In considerazione del fatto che le piante manifestano esigenze assai diverse nei confronti dei valori del pH, è spesso necessario effettuarne la correzione. Nel caso di terreni a reazione acida, si possono usare ossido di calcio (facilmente disponibile, dotato di forte potere neutralizzante), idrossido di calcio o carbonato di calcio.
Nel caso di terreni a reazione alcalina si ricorre all’impiego di zolfo (tale materiale non è solubile in acqua e per esplicare la sua azione acidificante deve essere trasformato in acido solforico dai microorganismi del terreno, quindi agisce piuttosto lentamente) o di solfato di ferro (particolarmente utile nel caso di colture di azalea, di ortensia di camelia e di gardenia), o di concimi fisiologicamente acidi (cloruro e solfato potassio, solfato ammonico) o di miscele di zolfo, solfato di alluminio e solfato ammonico impiegati in parti uguali alla dose di 50 g/m2 circa in terreni sabbiosi e di 70 diviso 80 g/m2 in quelli argillosi.

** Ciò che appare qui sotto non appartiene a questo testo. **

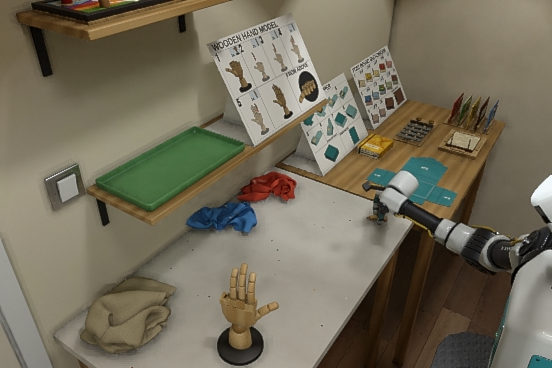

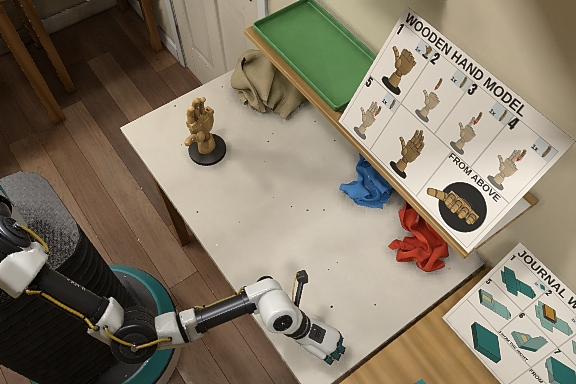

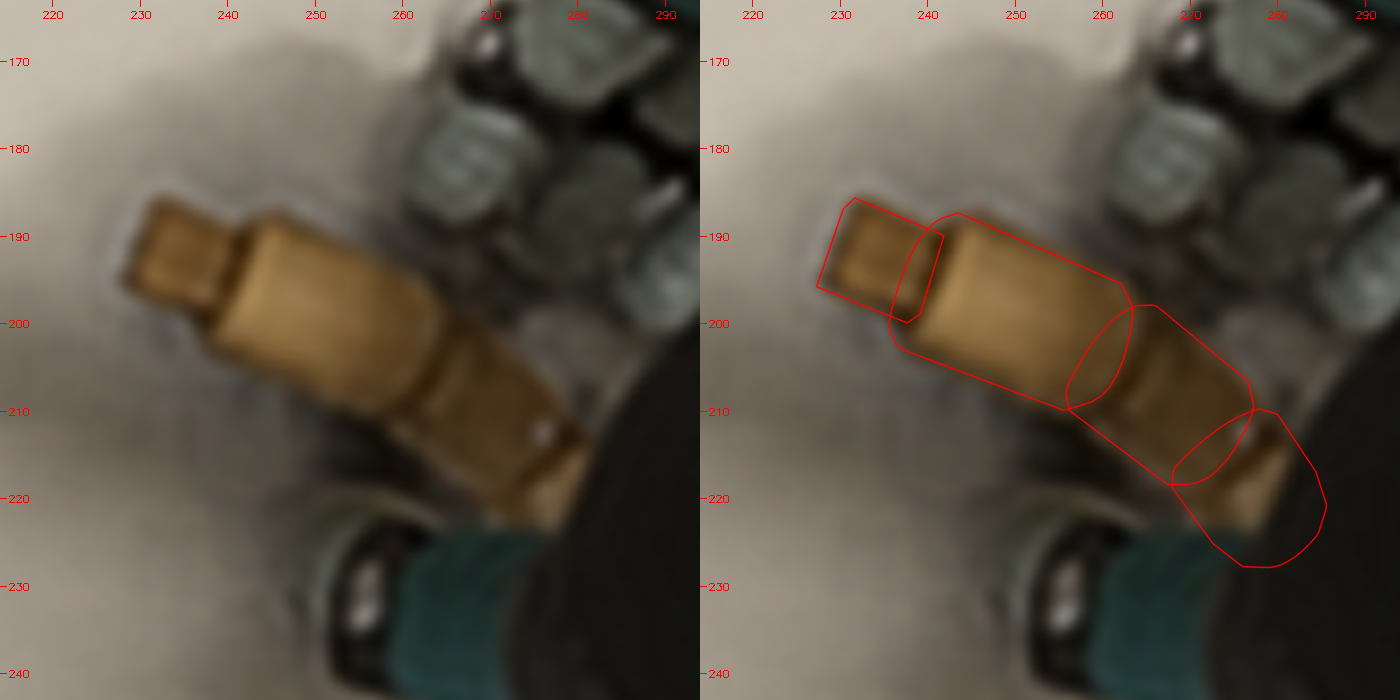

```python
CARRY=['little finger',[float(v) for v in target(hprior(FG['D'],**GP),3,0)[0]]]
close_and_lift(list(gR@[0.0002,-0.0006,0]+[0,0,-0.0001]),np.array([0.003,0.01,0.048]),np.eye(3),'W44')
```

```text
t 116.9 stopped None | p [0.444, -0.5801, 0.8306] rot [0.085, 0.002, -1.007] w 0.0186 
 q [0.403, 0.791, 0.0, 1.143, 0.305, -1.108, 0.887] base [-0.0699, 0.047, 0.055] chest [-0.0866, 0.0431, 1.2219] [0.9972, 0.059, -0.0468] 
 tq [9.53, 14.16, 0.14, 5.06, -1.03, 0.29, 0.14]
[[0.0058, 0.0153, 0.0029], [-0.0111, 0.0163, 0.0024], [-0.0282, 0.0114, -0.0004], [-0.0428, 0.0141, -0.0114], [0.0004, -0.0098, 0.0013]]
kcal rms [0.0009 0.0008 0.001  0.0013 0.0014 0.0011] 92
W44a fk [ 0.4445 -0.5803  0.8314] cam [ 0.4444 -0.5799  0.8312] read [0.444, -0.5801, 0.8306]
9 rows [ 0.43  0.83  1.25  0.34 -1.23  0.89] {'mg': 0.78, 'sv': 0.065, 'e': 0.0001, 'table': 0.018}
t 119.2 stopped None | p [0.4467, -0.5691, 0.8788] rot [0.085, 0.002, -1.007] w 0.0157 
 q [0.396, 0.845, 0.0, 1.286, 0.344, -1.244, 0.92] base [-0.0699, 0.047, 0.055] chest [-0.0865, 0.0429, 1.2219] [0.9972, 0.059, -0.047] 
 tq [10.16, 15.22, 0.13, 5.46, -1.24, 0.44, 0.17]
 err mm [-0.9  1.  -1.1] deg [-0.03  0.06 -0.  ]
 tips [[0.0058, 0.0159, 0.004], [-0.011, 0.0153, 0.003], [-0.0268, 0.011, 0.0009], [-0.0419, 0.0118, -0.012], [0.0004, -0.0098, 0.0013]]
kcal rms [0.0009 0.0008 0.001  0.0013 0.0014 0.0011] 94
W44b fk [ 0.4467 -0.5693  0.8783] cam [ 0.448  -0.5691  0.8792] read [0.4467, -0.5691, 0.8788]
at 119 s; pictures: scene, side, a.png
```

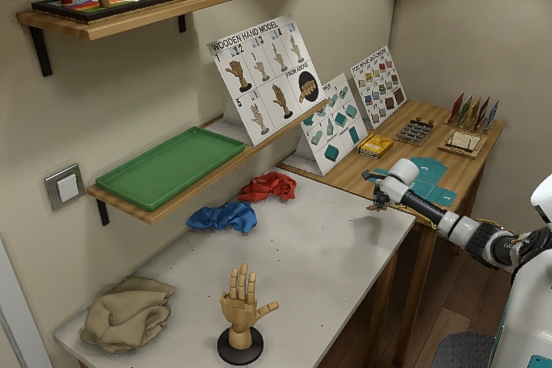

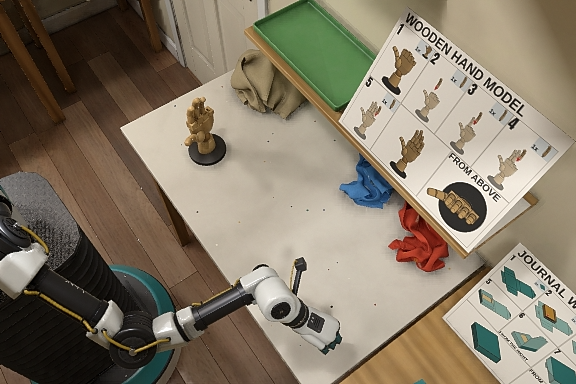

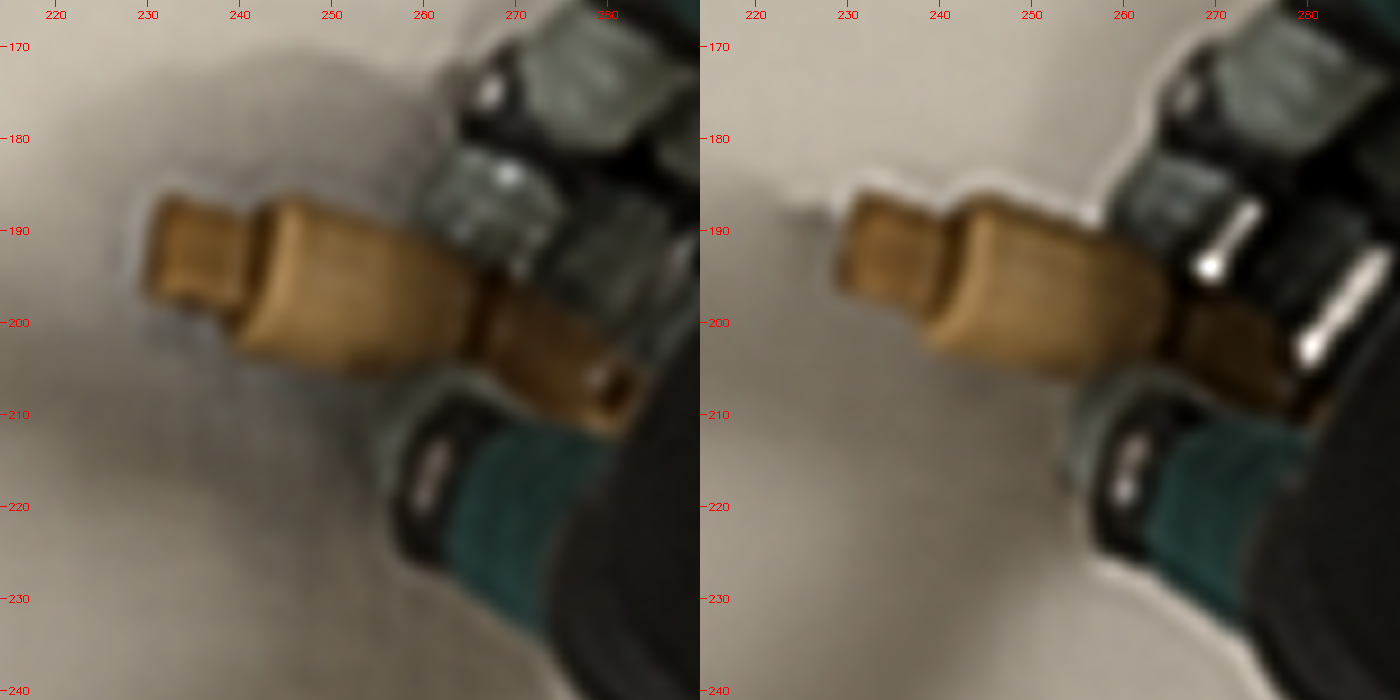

In serra, le colture sono realizzate impiegando substrati artificiali (detti anche miscugli), la cui composizione è ancora basata, in gran parte, sull’empirismo. Attualmente la torba sta diventando, in molte località e parecchie colture, la principale componente dei miscugli. L’origine, la natura e lo sviluppo dei depositi di torba dipendono dall’azione concomitante dei fattori climatici, edafici e topografici, per cui con il termine di <<torba>> si indica un vasto numero di materiali differenti, non tutti adatti ad essere impiegati in floricoltura. Com’è noto, esiste torba proveniente dalle torbiere alte, con pH variante da 4,7 a 7, con capacità di assorbimento limitato a 1 diviso 2 volte il suo peso. Tra le tante esistenti, quella di sfagno è considerata la migliore perché è assai resistente alla decomposizione, presenta un’elevata capacità di trattenuta dell’acqua ed ha una notevole uniformità.
Per qualsiasi tipo di torba, quella a particelle grossolane è preferibile a quella avente dimensioni più minute perché la prima si decompone più lentamente e assicura un ambiente più favorevole alle radici. Esistono piante come l’azalea e la gloxinia che possono venire coltivate esclusivamente in torba solo fornendovi le sostanze nutritive necessarie, dato che la torba serve a migliorare le caratteristiche del terreno, ma non apporta, che in minima quantità, sostanze nutritizie (quasi esclusivamente azotro).